You are a Maui old-timer if you remember filling your opu at:
* Aloha Restaurant on Puunene Avenue in Kahului. During the 1960s and 1970s, the restaurant was a favorite of those wanting authentic Hawaiian food and beer. Its liquor store led the island in Budweiser sales by the case.
* Port Town Delicatessen. Oriental food served on the Wailuku side of the Kahului Shopping Center, which also featured Harold's Inn built around a monkeypod tree.
* Two Kahului Shopping Center drug stores. Craft's Drug Store was known for its daily hot-lunch specials. Toda Drugs had a two-hoop fountain. One side was informally reserved for a select crowd of businessmen. Mae McCarter upset the old boys when she sat down on "their" side.

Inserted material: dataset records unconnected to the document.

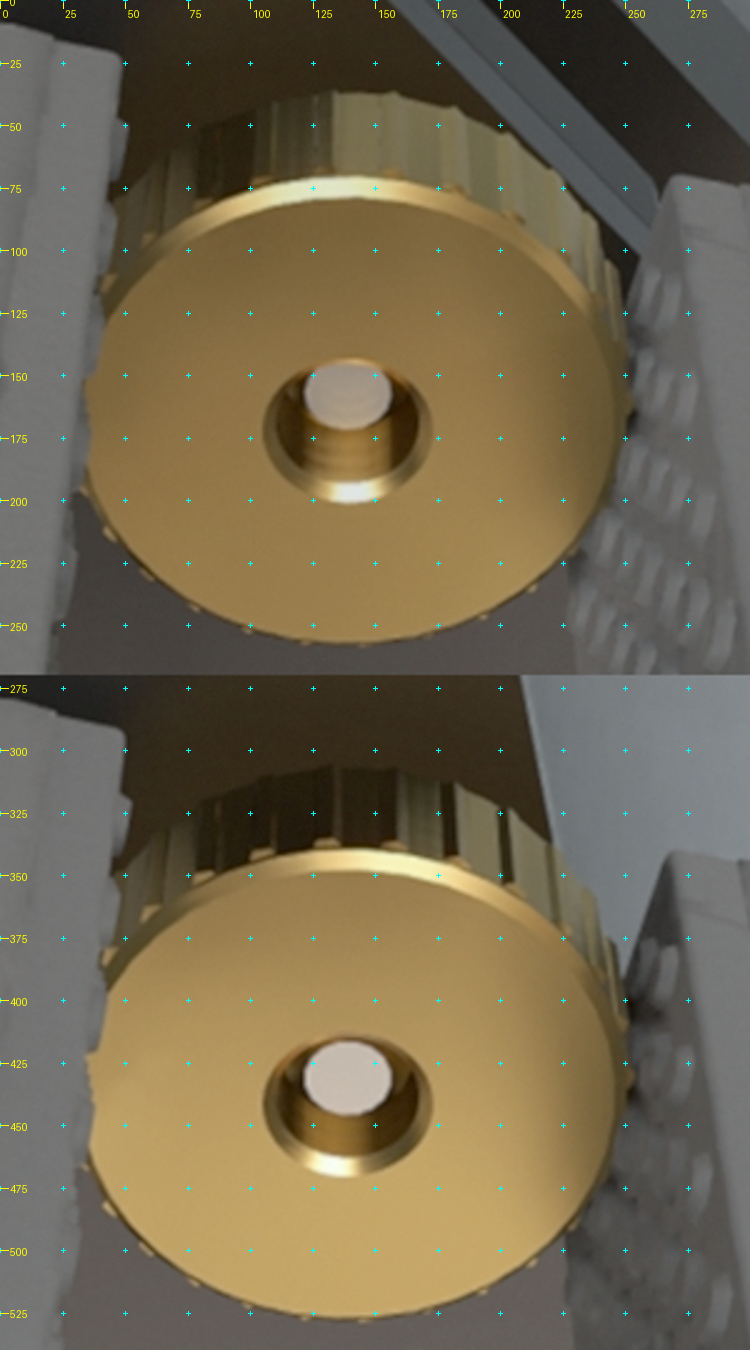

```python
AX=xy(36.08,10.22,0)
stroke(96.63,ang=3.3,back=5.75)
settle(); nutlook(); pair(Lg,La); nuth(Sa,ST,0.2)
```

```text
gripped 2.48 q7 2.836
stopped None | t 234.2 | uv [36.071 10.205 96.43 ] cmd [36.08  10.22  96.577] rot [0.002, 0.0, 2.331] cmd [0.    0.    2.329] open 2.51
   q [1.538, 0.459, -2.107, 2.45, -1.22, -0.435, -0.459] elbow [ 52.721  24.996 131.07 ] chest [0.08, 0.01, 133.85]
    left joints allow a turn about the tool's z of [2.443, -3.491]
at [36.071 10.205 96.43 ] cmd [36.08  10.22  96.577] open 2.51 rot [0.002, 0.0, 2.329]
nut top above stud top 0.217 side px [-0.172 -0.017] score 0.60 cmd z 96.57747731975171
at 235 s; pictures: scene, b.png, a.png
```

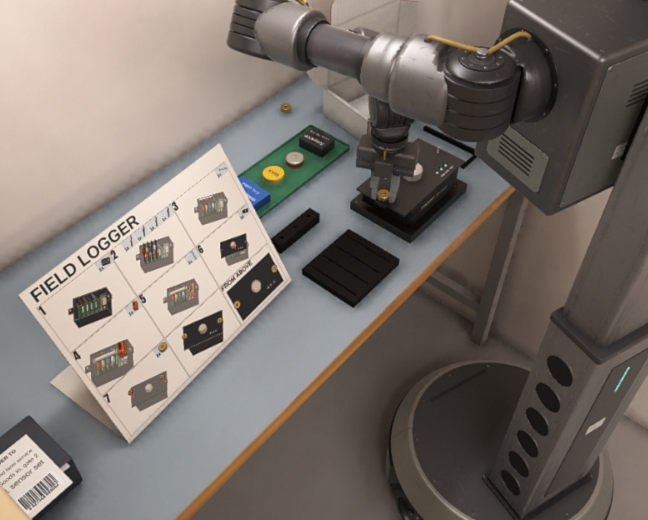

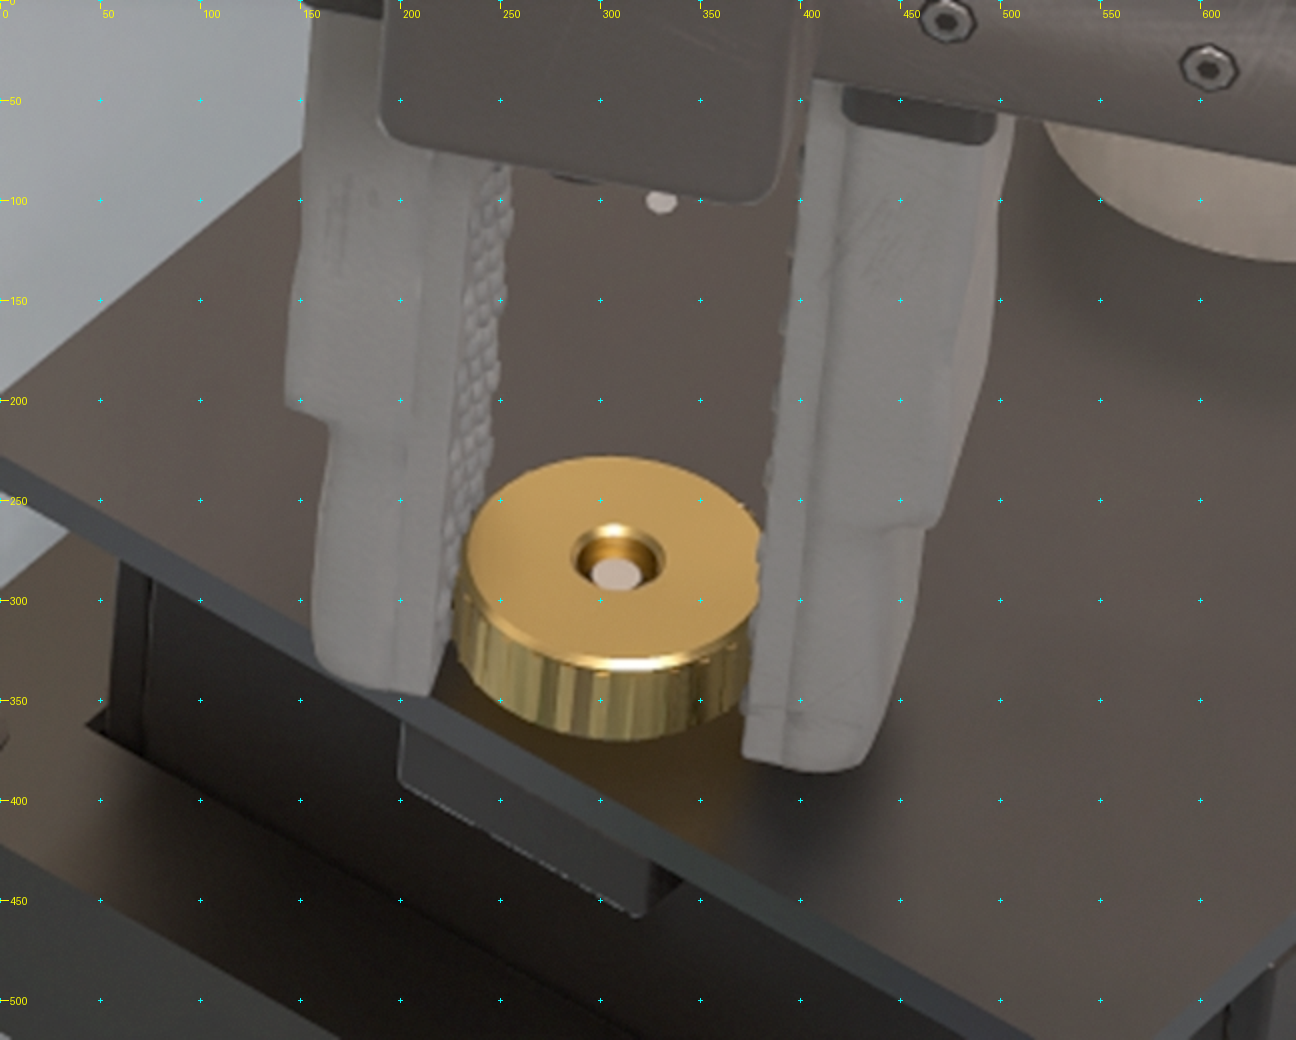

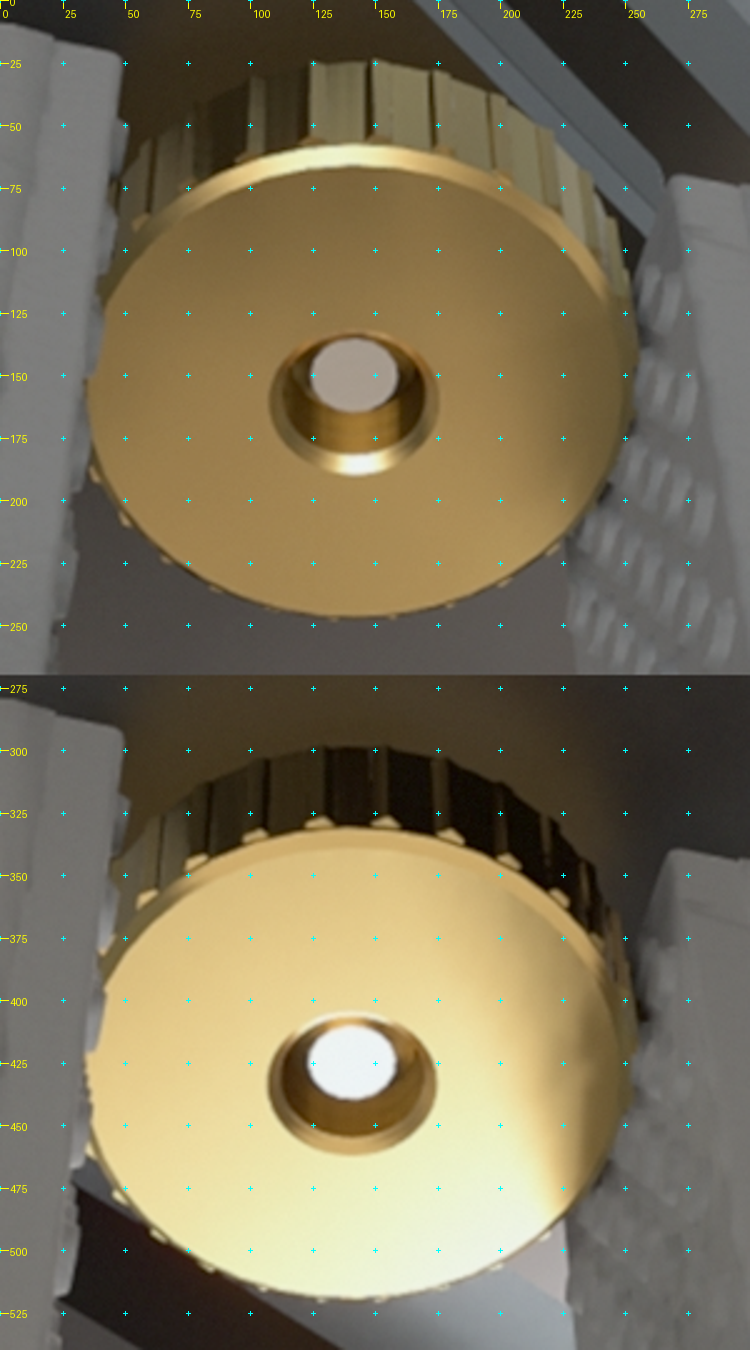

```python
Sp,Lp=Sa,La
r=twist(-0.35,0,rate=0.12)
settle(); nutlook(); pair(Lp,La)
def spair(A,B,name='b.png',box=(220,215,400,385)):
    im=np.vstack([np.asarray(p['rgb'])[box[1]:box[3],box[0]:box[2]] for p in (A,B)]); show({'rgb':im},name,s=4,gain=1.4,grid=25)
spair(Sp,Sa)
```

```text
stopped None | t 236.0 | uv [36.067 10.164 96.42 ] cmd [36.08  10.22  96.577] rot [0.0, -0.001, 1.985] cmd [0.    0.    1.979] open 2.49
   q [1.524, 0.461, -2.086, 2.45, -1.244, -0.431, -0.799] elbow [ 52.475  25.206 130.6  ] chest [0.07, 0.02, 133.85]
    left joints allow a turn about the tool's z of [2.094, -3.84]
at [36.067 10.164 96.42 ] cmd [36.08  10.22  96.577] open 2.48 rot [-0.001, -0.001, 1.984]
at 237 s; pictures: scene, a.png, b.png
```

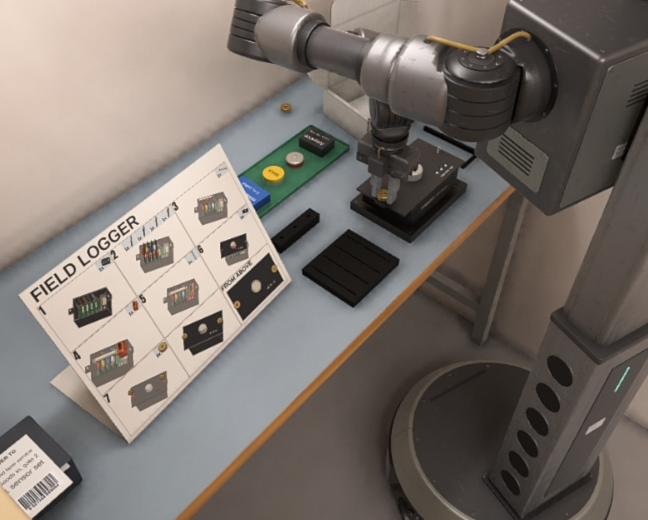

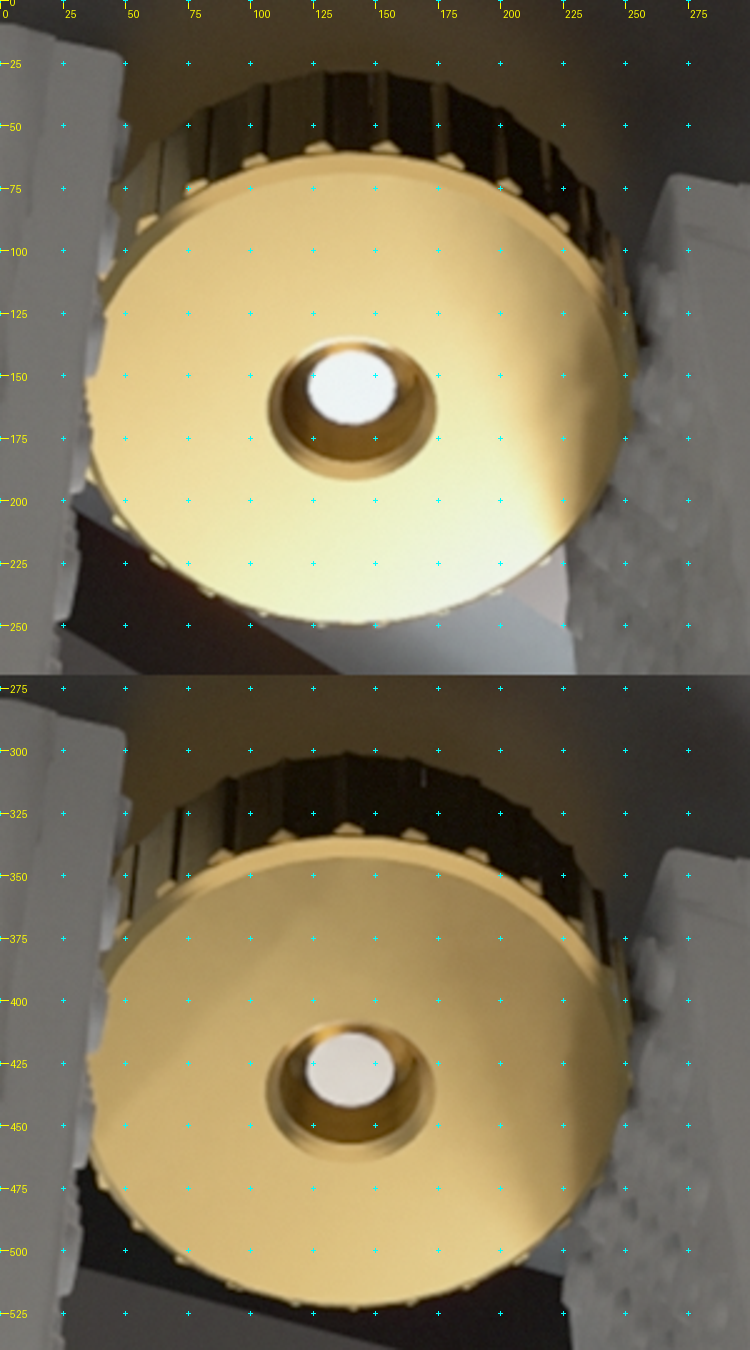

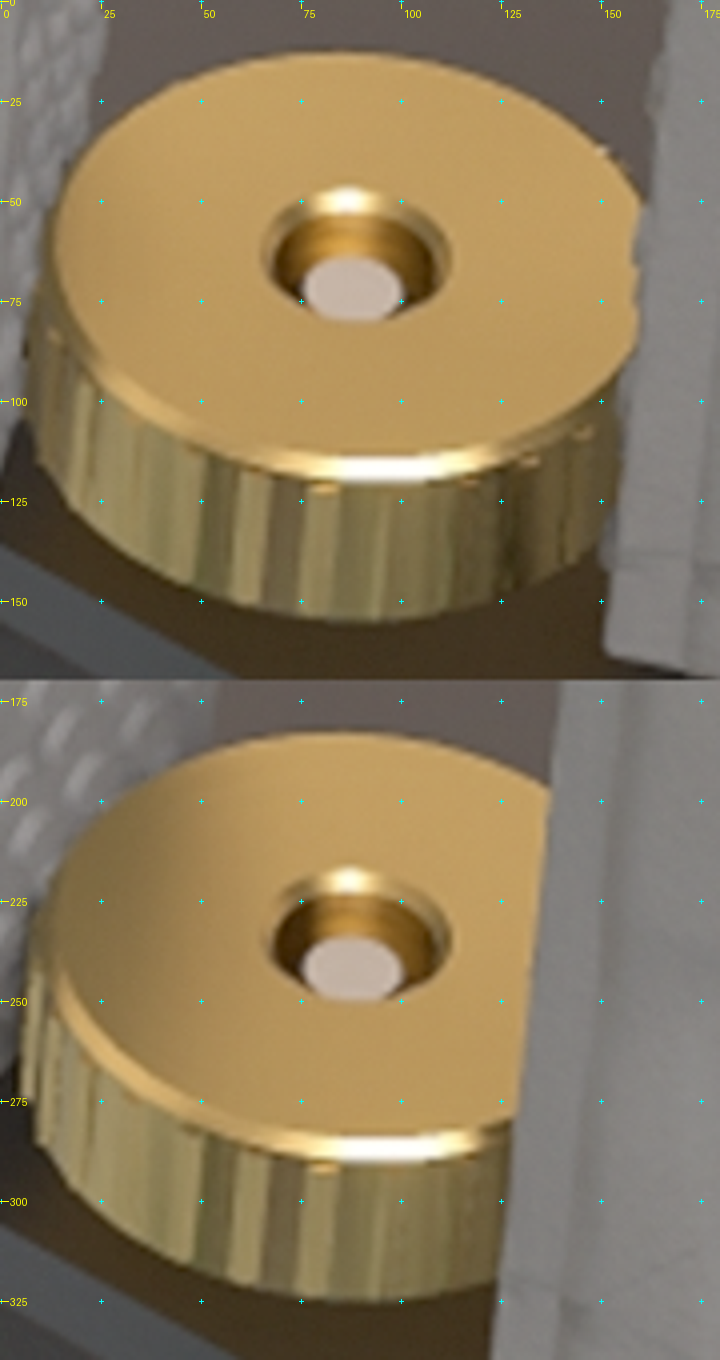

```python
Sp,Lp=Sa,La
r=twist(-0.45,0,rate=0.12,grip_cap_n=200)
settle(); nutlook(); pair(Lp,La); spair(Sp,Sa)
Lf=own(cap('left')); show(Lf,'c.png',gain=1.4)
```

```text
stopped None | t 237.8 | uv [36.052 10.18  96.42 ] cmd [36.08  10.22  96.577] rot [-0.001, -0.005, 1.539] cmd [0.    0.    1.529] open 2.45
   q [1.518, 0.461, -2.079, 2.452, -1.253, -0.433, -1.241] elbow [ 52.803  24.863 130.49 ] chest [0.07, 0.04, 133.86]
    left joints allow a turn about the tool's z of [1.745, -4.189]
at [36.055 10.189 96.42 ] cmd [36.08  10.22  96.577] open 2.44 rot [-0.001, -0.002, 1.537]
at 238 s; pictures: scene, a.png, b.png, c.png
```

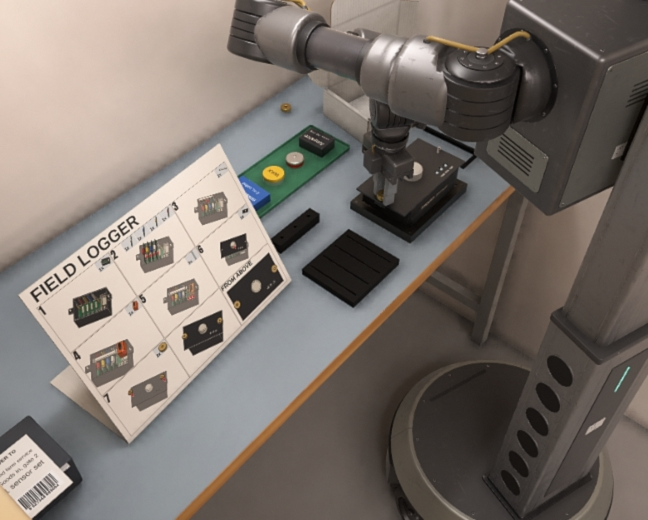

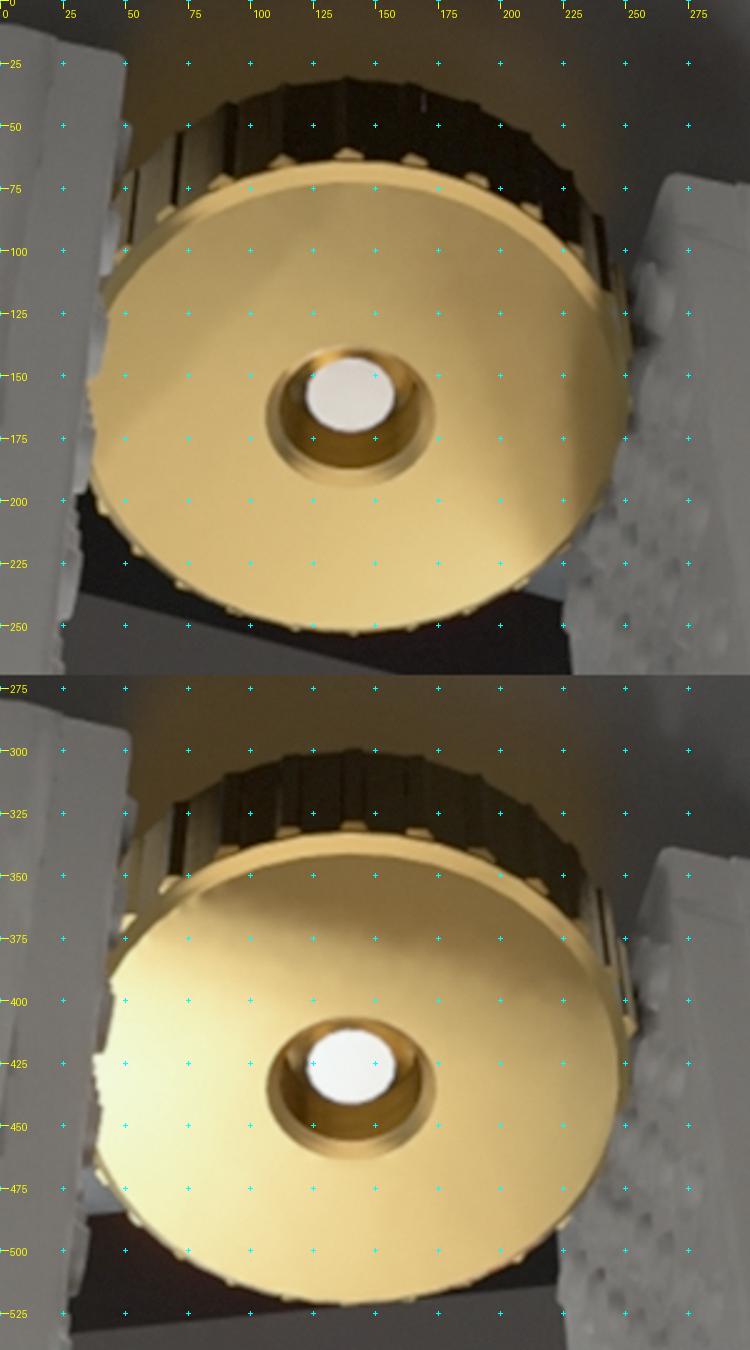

* The A&W Drive In. Cupie Yoshigawa opened it after running the Maui Pineapple Co. cafeteria at the cannery. It's still in business as Cupie's next to the Chevron station at the corner of Lono and Kamehameha avenues.
* The Frontier, later named The Landing, then the Chart House and now Carrie & Eddie's Hideaway. It sits on the beach at Kahului Harbor. Built by Edwin Wasano. In the 1970s, the Maui Chamber of Commerce held lunch meetings in a railroad car annex to the restaurant. The Landing was one of many restaurants run by Webb Beggs - Aloha Bowl, Whale's Tail in Lahaina and Gate 21 at the Kahului Airport.
* The Wailuku Grand Hotel at the corner of Main and Church streets in Wailuku. Mayor Eddie Tam and The Maui News Managing Editor Ezra Crane got together there almost daily to play cards.
* The Wailuku Hotel just up Main Street. It had a huge garden bar and was famous for holiday dinners and banquets.
* Shirley's at the corner of Main and Market. Great breakfasts. Later it became Carlene's where a baker was then Public Defender Joel August. Down Market Street there was the Turtle Back Bar. Separate buildings for the bar, kitchen and lua. Very local breakfasts benefitted from liberal doses of tabasco.
* Tokyo Tei across from the Wailuku Fire Station. It was a combination restaurant and nightclub that at one time featured strippers from Japan. Great tempura. It burned down and was moved to the parking-lot level of the Puuone Building on Lower Main.
* Naokee's Steak House in the shadow of the bridge leading into Wailuku. Popular bar on one side, restaurant on the other. No matter what you ordered there was always kim chee on your plate. Today, Vietnamese food is the draw at the now Saigon Cafe.
* The Iao Valley Lodge below Kepaniwai Park. It was also a nightclub, featuring dancing.
* The Golden Jade, Maui Drugstore, City Mart, Sweet Shoppe, Omura's Sundries, Happy Valley Tavern and the Ling Wo Restaurant. All on mauka side of Market Street. The makai side of Market Street was home for Takeyama Restaurant and the Ling Wo Chinese restaurant on the second floor above the Mabuhay Barber Shop.
* House of Ah Sui Dang, a Chinese restaurant next to where the Wailuku Bank of Hawaii stands.
* The Kula Lodge when it was run by Frank James. It had a "serve yourself bar," according to one of the era's heavy drinkers. In the 1970s, the lodge hosted an annual Halloween costume party and rock 'n' roll bands. Popular with musicians and young people; not so much with neighbors.
* A party catered by Patsy Kinoshita in Paia. Old style heavy pupu, special recipes for large, plantation parties in the 1950s.
* Kurasaki's. Begun in Paia, it was moved to above Aloha Bowl then to the Maui Palms. Reasonable prices for family meals and steaks.
* Club Rodeo. Sub Molina ran the place. Prime rib was a big draw. Flip the plates and you'd see U.S. Navy printed on the bottoms. That was only appropriate since the building in Makawao was turned into a USO club during the war by Ethel Baldwin.
* Iwaishi Store & Fountain in Makawao. The place later became a Jon Applegate restaurant and still later the Makawao Steak House. Applegate also built and operated the Gnu Haven when The Queen Ka'ahumanu Center first opened.
* Bullocks of Hawaii in Pukalani. Paul and Hazel Elkins ran the place. Lousy coffee but the "everyone knows your name" ambiance made it popular. Local traffic dried up when the Haleakala bypass was built. A lack of signal lights meant customers from points east had to go through "chance 'em pass."
* Fuku's Place opposite Kalama Park in Kihei. In the 1950s, it was at the end of the paved road. Frank Sinatra and Spencer Tracy hung out there during the filming of "Twilight of the Gods."
* Notable west side eateries. They included Pineapple Hill in the old David Fleming home at Kapalua, the Banyan Inn restaurant and Web Beggs' Lahaina Broiler.
Mahalo nui loa for the list to Bob Jones, an old-time advertising and promotion guru for The Maui News.